A surveyor's stake that appeared on a Woodbury hill two weeks ago sent shivers through Long Island's
hikers and mountain bikers.

The groups that maintain the two-decades-old Nassau-Suffolk Trail, a hiking route that runs from
Massapequa to Cold Spring Harbor, as well as a parallel bike trail created a decade ago from
Plainview to Syosset knew developers owned land near the trails and wanted to build houses on it.

But it was only when they saw the survey stake marking a corner of the builders' 5-acre parcel
planted squarely in the center of the trails that it appeared the private property not only
blocked the trails but, in practical terms, also the state's new Trail View State Park through
which they run.

So it was a great relief for the trail users this week when they learned a second survey by
developers Angelo and Silvana Pironi, done to doublecheck the boundaries, determined the hiking
trail is entirely on state and Long Island Rail Road property. And while the bike trail does
cross their land, the owners agreed to give an easement to the state or donate a sliver of the
property for the trail if it cannot be moved entirely off their land, said their attorney, Judy
Simoncic of Mineola.

"The bike trail has to be rerouted but I think we can work it out with them," Simoncic said.

If both trails did cross the private land and the owners had not been willing to compromise, it
would have been a huge problem for the hundreds of people who use the trails each week. Because of
the steep, erosion-prone slope running north down to the LIRR tracks, the Long Island Greenbelt
Trail Conference and C.L.I.M.B., a group representing mountain bikers, said the only way to connect
with the trails north of the tracks would be if the state built a pedestrian bridge over the
railroad or if bikers and hikers detoured along winding and heavily traveled Woodbury Road.
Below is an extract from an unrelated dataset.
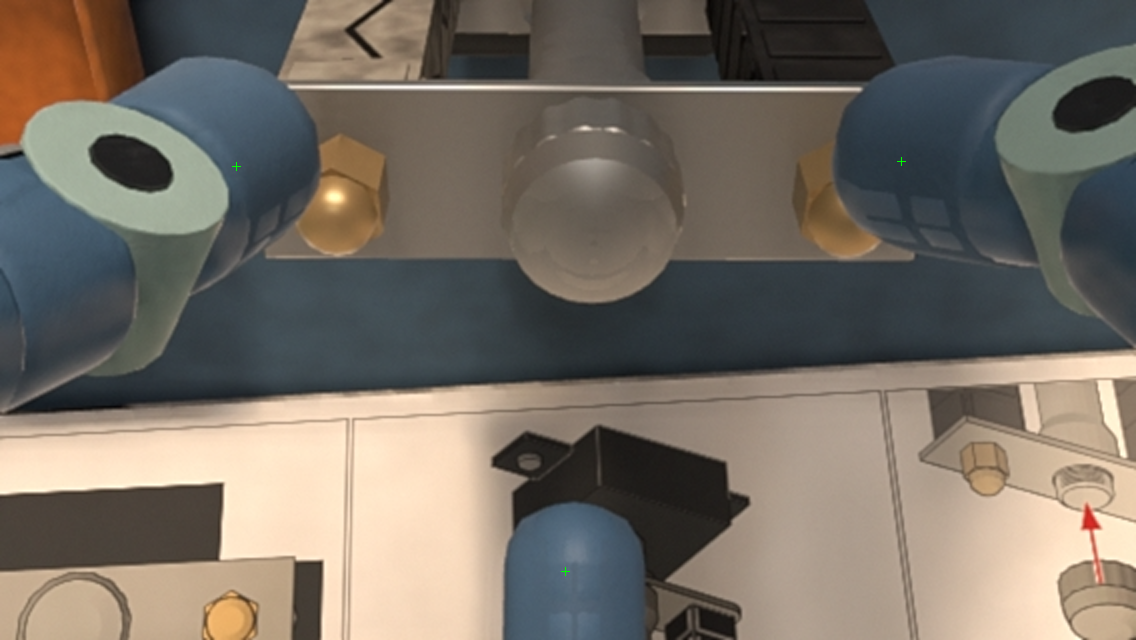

C.L.I.M.B.'s president, Paul Falvey of Syosset, was pleased at the outcome. "We'd rather work with
than against people," he said.

Falvey said about 1,000 feet of trail would have to be relocated to the north and west, a process
that would take several months. He believes a small section of the rerouted trail still would have
to cross the private property. Otherwise, "it would have to be a long serpentine trail zigzagging
back and forth with a lot of reinforcement to prevent erosion."

The developers are seeking to build five houses, reduced from eight because neighboring residents
have voiced concerns about drainage and erosion problems on unpaved and private Whitney Lane, on
which the trails run under the tracks.

One of the five houses would be located on top of the existing bike trail, but no construction would
take place near the edge of the property by the hiking trail. "We're going to try to leave as much
in that area in a natural state as possible," Simoncic said.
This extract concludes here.